The 65-year-old says life is normal "from 7am to 3pm", while she is working. However, when she is off the clock, the reality of her situation and the fact that she has "no fixed abode" sets in.

The land Naylor's Francis Ave house sits on dropped about 40 centimetres because of the earthquakes. She is sure it will flood again and is nervous at the prospect of more heavy rain this weekend.

"It's not something I am looking forward to - put it that way. I'm actually planning to disappear for the weekend. Enough is enough," she says.

Naylor says that if her insurers don't need to see her this weekend, she will visit some friends in Oamaru, to escape any further dramas.

An insurance assessor came to her property on Saturday, but apart from the wet carpet being removed, "nothing has been done".

Naylor won't be able to stay at the rest home for too long.

"[The insurer] will pay for temporary accommodation, but I have to get approval from them first. I expect that within the next couple of days, I should get an email from them."

She is trying to "accept ... that it doesn't move quickly", but the fact that her home is still damp and dirty is hard to take.

"Everything is still sitting there. The cat is still at the cattery. The carpet has gone - that went on Saturday, [but] that's the only thing that has basically been moved. It's a waiting game."

She wants the Christchurch City Council or the Earthquake Commission [EQC] to get in touch with her regarding the state of the land in the area.

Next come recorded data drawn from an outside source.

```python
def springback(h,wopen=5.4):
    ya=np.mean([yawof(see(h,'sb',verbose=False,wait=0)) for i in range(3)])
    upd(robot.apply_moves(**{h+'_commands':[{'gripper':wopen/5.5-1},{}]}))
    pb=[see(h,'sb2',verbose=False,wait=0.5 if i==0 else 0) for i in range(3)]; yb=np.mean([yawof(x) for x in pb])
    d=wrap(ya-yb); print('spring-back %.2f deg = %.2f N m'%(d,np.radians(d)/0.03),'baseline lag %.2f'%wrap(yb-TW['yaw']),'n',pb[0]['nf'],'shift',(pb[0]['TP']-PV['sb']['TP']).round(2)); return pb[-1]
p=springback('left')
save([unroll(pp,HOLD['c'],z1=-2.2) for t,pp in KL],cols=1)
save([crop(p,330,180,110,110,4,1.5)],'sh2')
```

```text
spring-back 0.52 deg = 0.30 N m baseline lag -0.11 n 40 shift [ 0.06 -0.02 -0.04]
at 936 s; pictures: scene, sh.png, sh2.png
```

"The land is screwed. I'm just really waiting for the council or for EQC to decide whether we're going to stay TC3 or whether we're going to become red. Nobody has been to see me apart from the assessor."

Diane Shannon's Carrick St house also flooded last Wednesday, but she has not had to make an insurance claim - fortunately, as her excess for flood damage is now $10,000.

"EQC will pay for the carpet as part of the repairs. It's not to do with the flooding. When they re-laid it [after the earthquakes], it didn't go right to the edges. I'm very lucky, [but] what about next time?"

Carrick St resident Jo Byrne's home has flooded numerous times since the February 22, 2011, earthquake, including last week. Wednesday's event was the last straw.

Byrne, her husband and their two young children have left their home for good. The house still has a $200,000 mortgage attached to it.

Yesterday, the movers and packers were at their house and they're there again today. Everything will go into storage, until the family have some certainty.

Byrne says Flockton Basin residents need more information before they can make decisions. EQC needs to stop repair work in the area and "take a step back and see what they can do to fix things".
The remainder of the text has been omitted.